Heat transfer circuit

6

Storage

7

heat source

8th

heating circuit

9

interface

10

interface

11

connection

12

connection

13

Valve

14

pump

Claims (10)

Vacuum sorption device comprising a heat source ( 7 ) with a first heat exchanger ( 1 ), one of a sorbent and a second heat exchanger ( 2 ), periodically a refrigerant ad- or desorbing sorber ( 4 ) and one filled with a heat transfer medium, the heat exchanger ( 1 . 2 ) interconnecting heat transfer circuit ( 5 ), characterized in that the heat transfer medium ( 5 ) with a phase-lockable memory ( 6 ) is provided for temporarily storing a subset of the heat transfer medium. Vacuum sorption device according to claim 1, characterized in that the memory ( 6 ) has a volume which is greater than or equal to the content of the heat transfer medium circuit ( 5 ). Vacuum sorption device according to claim 1 or 2, characterized in that the memory ( 6 ) at the end of a desorption phase heat transfer medium can be fed and that from the memory ( 6 ) at the end of an adsorption heat transfer medium is discharged.
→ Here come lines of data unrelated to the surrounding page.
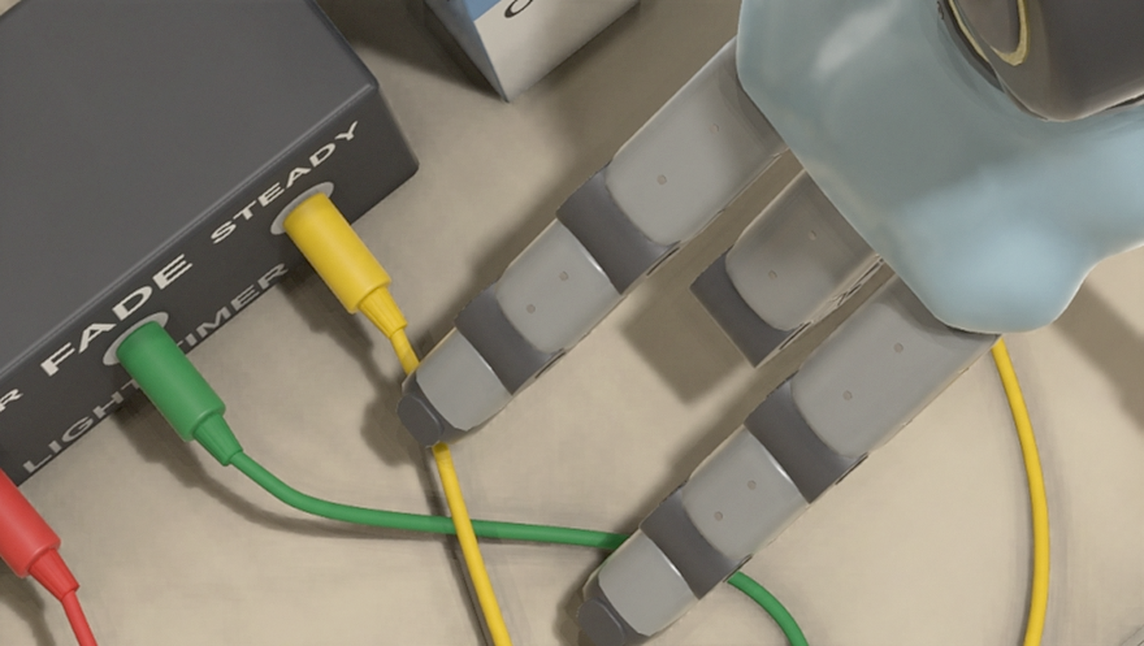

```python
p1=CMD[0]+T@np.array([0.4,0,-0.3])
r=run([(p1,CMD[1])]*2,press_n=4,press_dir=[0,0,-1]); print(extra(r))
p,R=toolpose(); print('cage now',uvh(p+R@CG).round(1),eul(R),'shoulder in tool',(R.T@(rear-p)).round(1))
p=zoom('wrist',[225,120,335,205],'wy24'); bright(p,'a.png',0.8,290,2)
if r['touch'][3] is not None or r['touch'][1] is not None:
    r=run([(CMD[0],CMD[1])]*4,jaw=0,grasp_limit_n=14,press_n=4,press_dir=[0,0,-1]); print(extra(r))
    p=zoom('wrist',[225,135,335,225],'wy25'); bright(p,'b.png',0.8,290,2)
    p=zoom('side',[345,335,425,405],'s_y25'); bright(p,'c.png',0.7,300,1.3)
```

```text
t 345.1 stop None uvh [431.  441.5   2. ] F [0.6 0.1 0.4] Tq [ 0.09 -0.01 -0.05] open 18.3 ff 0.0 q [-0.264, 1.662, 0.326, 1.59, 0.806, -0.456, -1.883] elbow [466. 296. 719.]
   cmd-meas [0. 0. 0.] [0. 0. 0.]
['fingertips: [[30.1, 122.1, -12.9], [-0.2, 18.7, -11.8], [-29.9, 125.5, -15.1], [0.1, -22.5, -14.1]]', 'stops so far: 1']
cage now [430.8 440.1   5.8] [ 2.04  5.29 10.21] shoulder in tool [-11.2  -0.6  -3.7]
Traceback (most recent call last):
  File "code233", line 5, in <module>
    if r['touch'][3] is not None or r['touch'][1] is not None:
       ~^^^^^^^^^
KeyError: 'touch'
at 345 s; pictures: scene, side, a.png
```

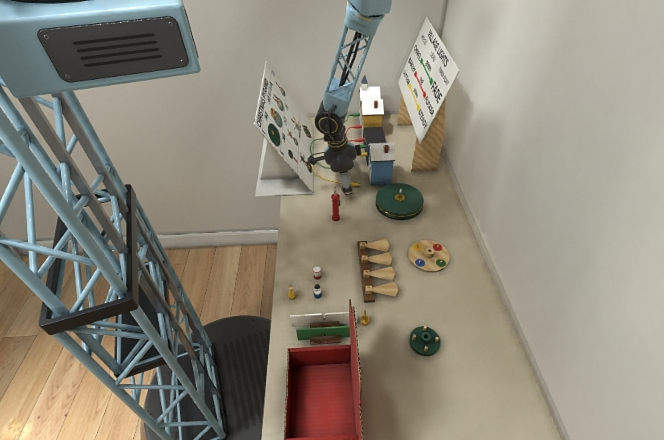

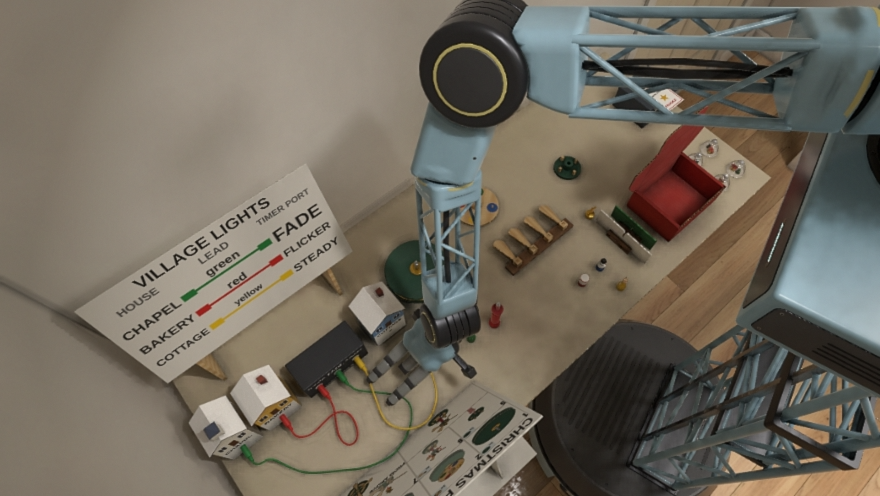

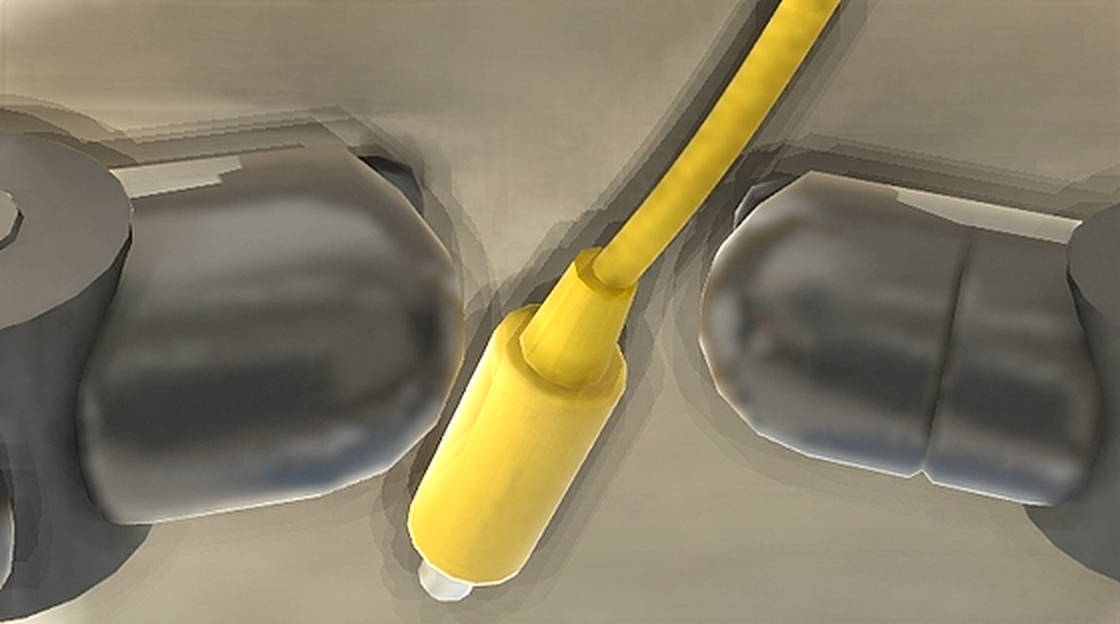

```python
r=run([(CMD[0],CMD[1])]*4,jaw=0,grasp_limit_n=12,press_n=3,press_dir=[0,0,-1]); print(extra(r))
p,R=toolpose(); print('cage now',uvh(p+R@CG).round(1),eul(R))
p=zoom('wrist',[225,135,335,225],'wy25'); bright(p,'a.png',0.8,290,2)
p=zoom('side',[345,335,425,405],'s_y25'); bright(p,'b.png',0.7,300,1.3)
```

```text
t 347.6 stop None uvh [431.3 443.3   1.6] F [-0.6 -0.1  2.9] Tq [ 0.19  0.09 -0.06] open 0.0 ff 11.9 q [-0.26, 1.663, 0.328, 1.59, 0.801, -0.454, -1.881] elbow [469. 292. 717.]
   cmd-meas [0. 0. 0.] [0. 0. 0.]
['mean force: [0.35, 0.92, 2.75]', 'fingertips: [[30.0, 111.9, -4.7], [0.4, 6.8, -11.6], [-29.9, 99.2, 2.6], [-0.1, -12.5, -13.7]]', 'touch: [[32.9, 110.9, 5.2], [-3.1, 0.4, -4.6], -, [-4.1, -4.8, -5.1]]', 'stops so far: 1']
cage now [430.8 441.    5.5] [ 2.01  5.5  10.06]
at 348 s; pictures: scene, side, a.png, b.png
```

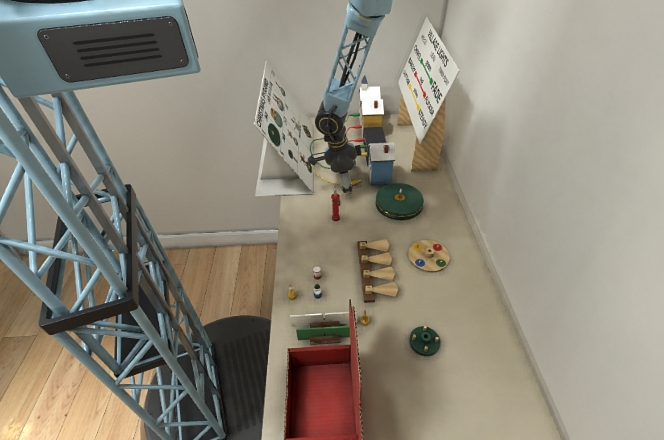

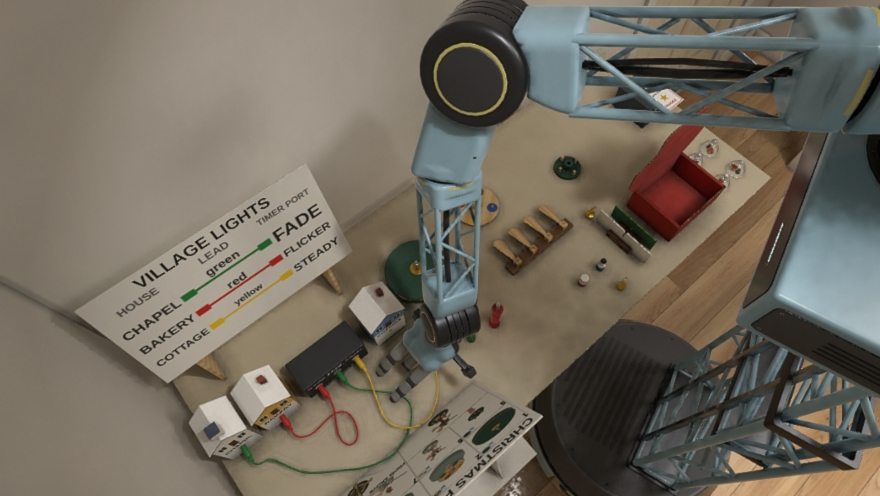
Vacuum sorption device according to one of claims 1 to 3, characterized in that the heat transfer medium ( 5 ) hydraulically directly, the heat transfer medium shared with a heating circuit ( 8th ) is connected to a building. Vacuum sorption device according to claim 4, characterized in that the heat carrier circuit ( 5 ) and the heating circuit ( 8th ) at two interfaces ( 9 . 10 ) are interconnected. Vacuum sorption device according to one of claims 1 to 3, characterized in that the heat transfer medium ( 5 ) thermally over a third heat exchanger ( 3 ) - hydraulically separated - with a heating circuit ( 8th ) is connected to a building. Vacuum sorption device according to claim 6, characterized in that the heat carrier circuit ( 5 ) and the third heat exchanger ( 3 ) at two interfaces ( 9 . 10 ) are interconnected. Vacuum sorption device according to claim 5 or 7, characterized in that the memory ( 6 ) for the phased connection with the two interfaces ( 9 . 10 ) two connections ( 11 . 12 ) having. Vacuum sorption device according to claim 8, characterized in that at least one of the connections ( 11 . 12 ) with a valve ( 13 ), preferably a three-way valve. Vacuum sorption device according to one of claims 1 to 9, characterized in that the heat source ( 7 ) is designed as a gas burner.